Two bird flu outbreaks in China registered

China has reported two more outbreaks of the deadly H5N1 strain of bird flu in its poultry, amid fears of a spike in the disease as winter approaches. The new cases were detected in Fuxin and Jinzhou in the north-eastern province of Liaoning.

There have now been six bird flu outbreaks in China in the past month.

No human infection has been confirmed in China, but the WHO will this weekend test samples from three Chinese people suspected of having the disease. On Tuesday, Chinese Premier Wen Jiabao said the country faced a "very serious situation" and urged areas with a large number of poultry to draft emergency plans.

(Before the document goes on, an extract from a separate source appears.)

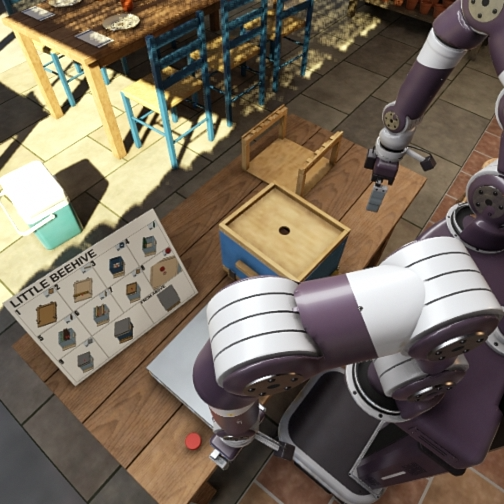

About 1,100 chickens have died in the latest outbreaks in Liaoning, which happened on family farms. Authorities have so far culled 170,000 poultry in and around Chaoyangsi village in Fuxin, and 500,000 poultry in Jinzhou's Daling village, according to Xinhua news agency. One hundred and sixteen people have been put under quarantine.

Liaoning has suffered a previous outbreak, and other cases have been reported in northern China's Inner Mongolia, eastern China's Anhui and in the central province of Hunan. Agriculture Minister Du Qingling warned on Wednesday that the country faced a "disaster" due to the use of sub-standard and fake poultry vaccines.

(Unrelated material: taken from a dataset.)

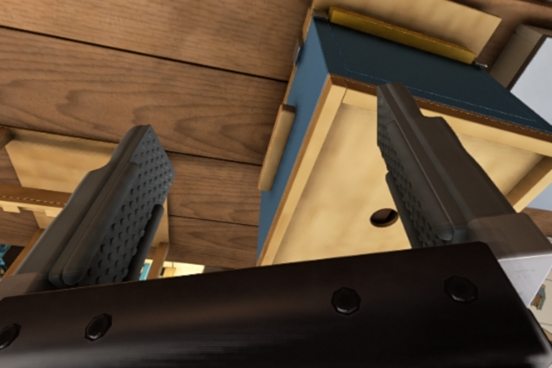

The WHO will try and establish whether a 12-year old girl, her brother and a teacher, all from Hunan province, have been suffering from bird flu. The girl died last month. Indonesia also said on Thursday that initial tests suggest a teenager died from the disease, although more tests were needed. This would be the country's sixth human fatality from bird flu.

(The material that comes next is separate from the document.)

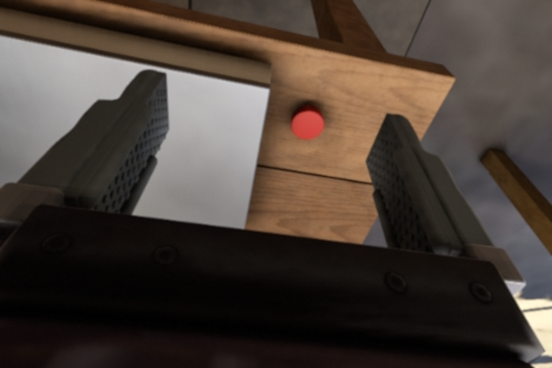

And Thailand, which has lost 13 of its citizens, reported a new outbreak on the outskirts of the capital, Bangkok, according to Reuters news agency. Bird flu has already killed at least 62 people elsewhere in Asia since the outbreak began in late 2003. The disease appears to thrive in the colder temperatures of the Asian winter.

The international community is still grappling with how to deal with the disease, amid fears that it could lead to a human pandemic if the virus became easily transmissible between humans, reports BBC news. I.L.